En revanche, il y a peu de chances que les médias traitent un aspect nettement moins people de sa vie et de son règne : son rapport à la musique. Rapport personnel ou officiel. Petite revue de détail, grâce à l’excellent dossier constitué par ClassicFM 😦http://www.classicfm.com/music-news/latest-news/queen-elizabeth-classical-music/)

Dès 1930, le vieil Edward Elgar dédie sa Nursery suite aux deux jeunes princesses, Elizabeth et Margaret.

Le 25 mars 1944, les deux princesses et leur mère sont au Royal Albert Hall pour fêter le 75ème anniversaire du chef d’orchestre Henry Wood, qui a fondé en 1895 les célèbres Promenade Concerts (devenus Prom’s) et arrangé nombre de mélodies traditionnelles (ici sa Fantasia on British sea songs dirigée par mon ami Paul Daniel lors d’une soirée des Prom’s)

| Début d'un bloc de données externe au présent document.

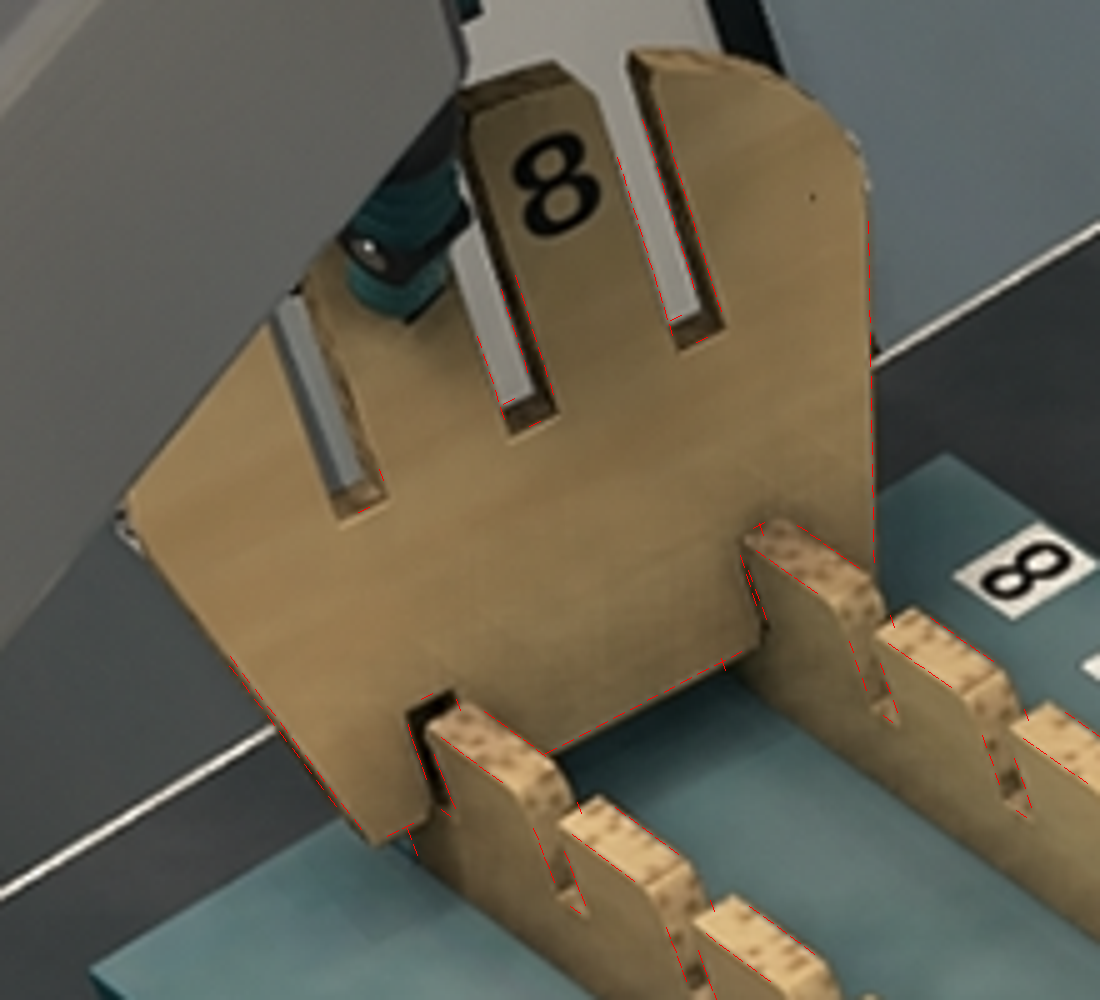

En 1951, la future reine participe avec toute la famille royale à l’inauguration du Royal Festival Hall sur Southbank. Avec le Barbican center quelques années plus tard, ce sera l’un des principaux temples de la musique classique de la capitale britannique, la « maison » de plusieurs des grands orchestres londoniens, le London Philharmonic, le Philharmonia entre autres (on y reviendra).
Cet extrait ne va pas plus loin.